INDIANAPOLIS and LONDON -- Today Eli Lilly and Company announced its four-year grant of $4.3 million to the World Health Organization (WHO) for scaling up its global capacity to manage multi-drug resistant tuberculosis (MDR-TB) programs.
The grant covers four activities, starting with the technical assistance the WHO will provide to developing countries that the Global Fund to Fight AIDS, Tuberculosis and Malaria operations do not cover. The WHO will provide assistance to some 25 countries in their clinical management of MDR-TB, infection control, laboratory facilities and community outreach. Second, the WHO will conduct workshops for healthcare personnel so they can better design and manage TB programs, for laboratory technicians so they can test for first and second line drug susceptibility, and for administrative personnel to record and report on TB incidence in their countries. A third component is support for training global MDR-TB experts so they can expand training in developing countries, run workshops in infection control, and strengthen laboratories for proper diagnosis and treatment. Finally, the grant will support the field-testing and evaluation of a new information system to record and report on MDR-TB rates in two countries.

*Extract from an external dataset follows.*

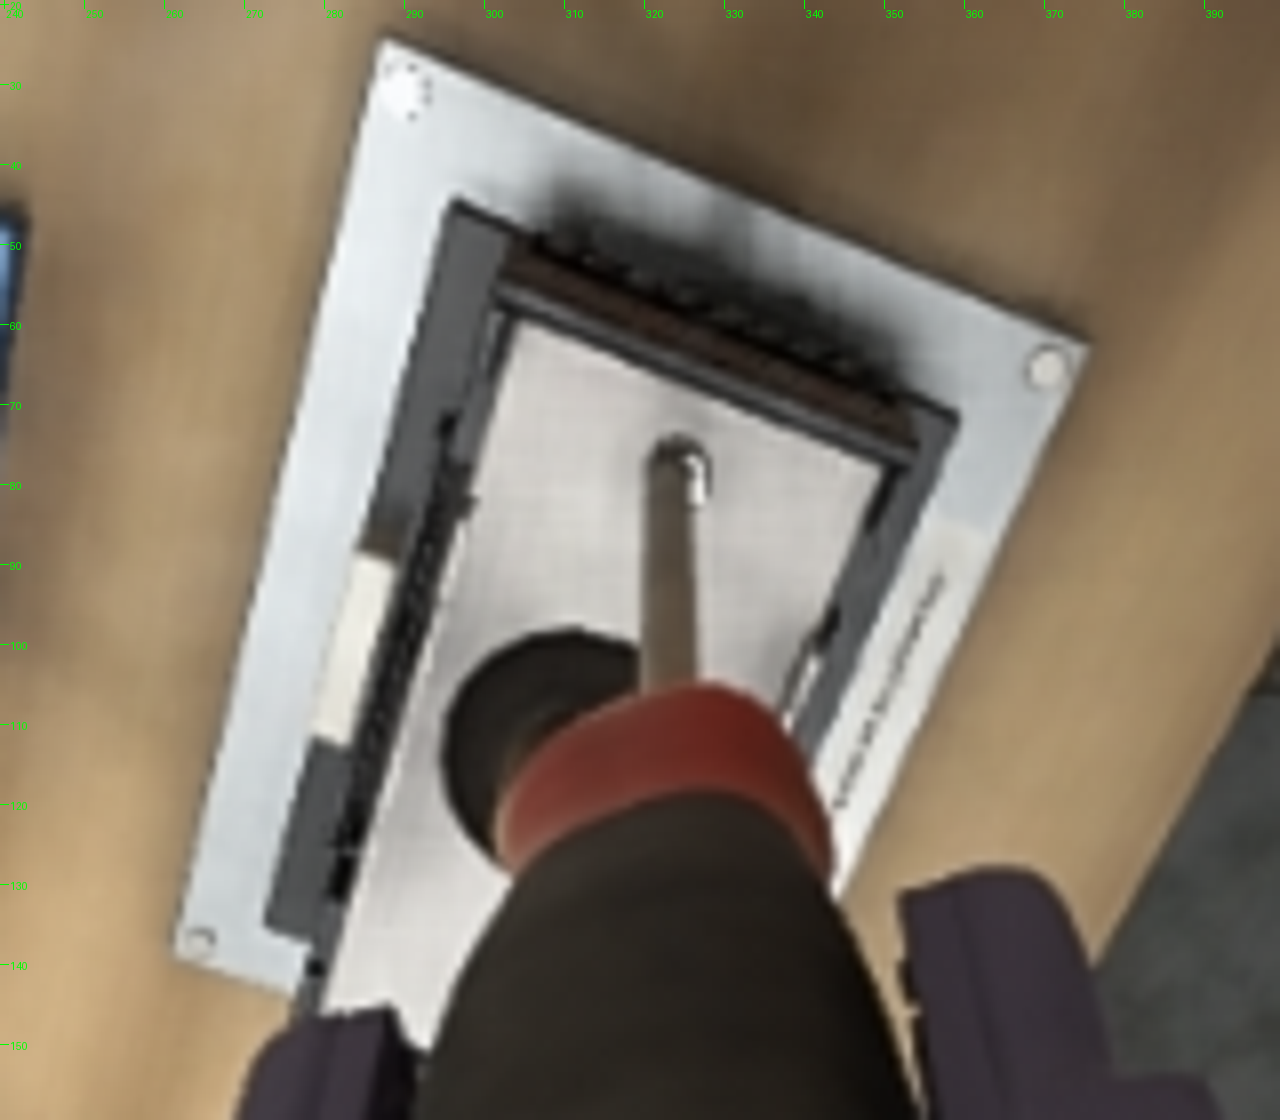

"This grant represents Lilly's continued commitment to support the WHO in its goal of treating 50 million TB patients and 1.6 million MDR-TB patients by 2015. It builds upon existing WHO and Lilly program successes in curbing the MDR-TB pandemic," says Alex Azar, senior vice president of corporate affairs and communications for Lilly. "With drug resistance at an all time high, the engagement in fighting MDR-TB comprehensively is more important now than ever."

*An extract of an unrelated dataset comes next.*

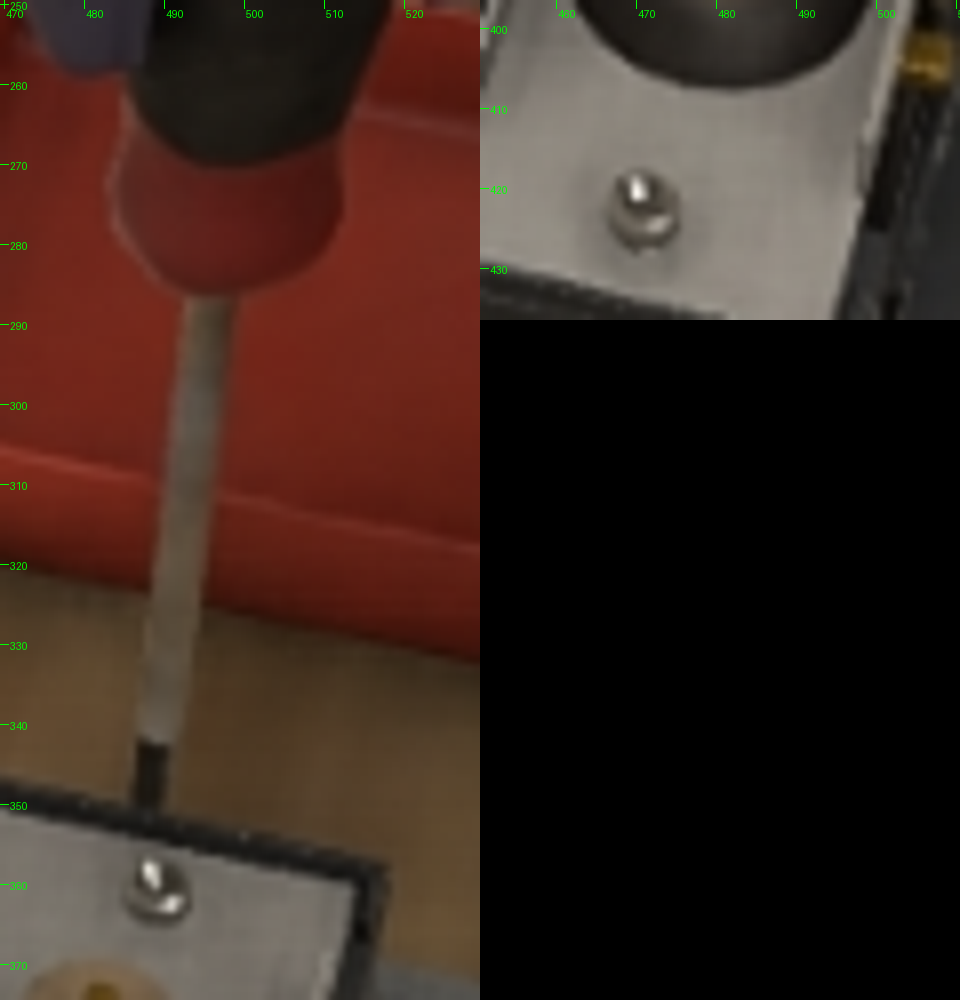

Since 2003, approximately 30,000 patients have been enrolled in treatment in WHO Green Light Committee approved projects. Country officials and healthcare personnel have consistently identified the training of human resource management a major challenge to accelerating the global scale up of MDR-TB treatment programs. Lilly funds are instrumental for in-country capacity building for MDR-TB control. Eight regional training workshops have been conducted in high TB burden areas, training some 160 senior TB officers and health workers in WHO guidelines for the programmatic management of drug resistant TB. To complement this training, Lilly supports the monitoring and delivery of technical assistance, including the production of second-line TB medications, to over more than Green Light Committee approved projects.

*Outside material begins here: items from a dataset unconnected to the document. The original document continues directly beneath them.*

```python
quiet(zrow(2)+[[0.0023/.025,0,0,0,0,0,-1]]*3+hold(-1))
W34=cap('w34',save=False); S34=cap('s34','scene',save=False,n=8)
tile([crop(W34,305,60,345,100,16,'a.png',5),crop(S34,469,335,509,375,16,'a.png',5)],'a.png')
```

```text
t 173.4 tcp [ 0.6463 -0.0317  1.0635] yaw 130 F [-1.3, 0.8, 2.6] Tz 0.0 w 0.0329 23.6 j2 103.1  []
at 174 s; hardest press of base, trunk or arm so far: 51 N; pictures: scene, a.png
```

"Confronting the threat of MDR-TB is a priority for WHO," said Dr. Mario Raviglione, director of the WHO Stop TB Department. "Our scale-up efforts have prompted the expansion of MDR-TB programs in some of the world's poorest countries. I am delighted that Lilly will continue to support our goal to strengthen measures to diagnose and treat all MDR-TB patients. This commitment is an important contribution and confirms Lilly's position as a key partner in the fight to push back the spread of drug-resistant TB."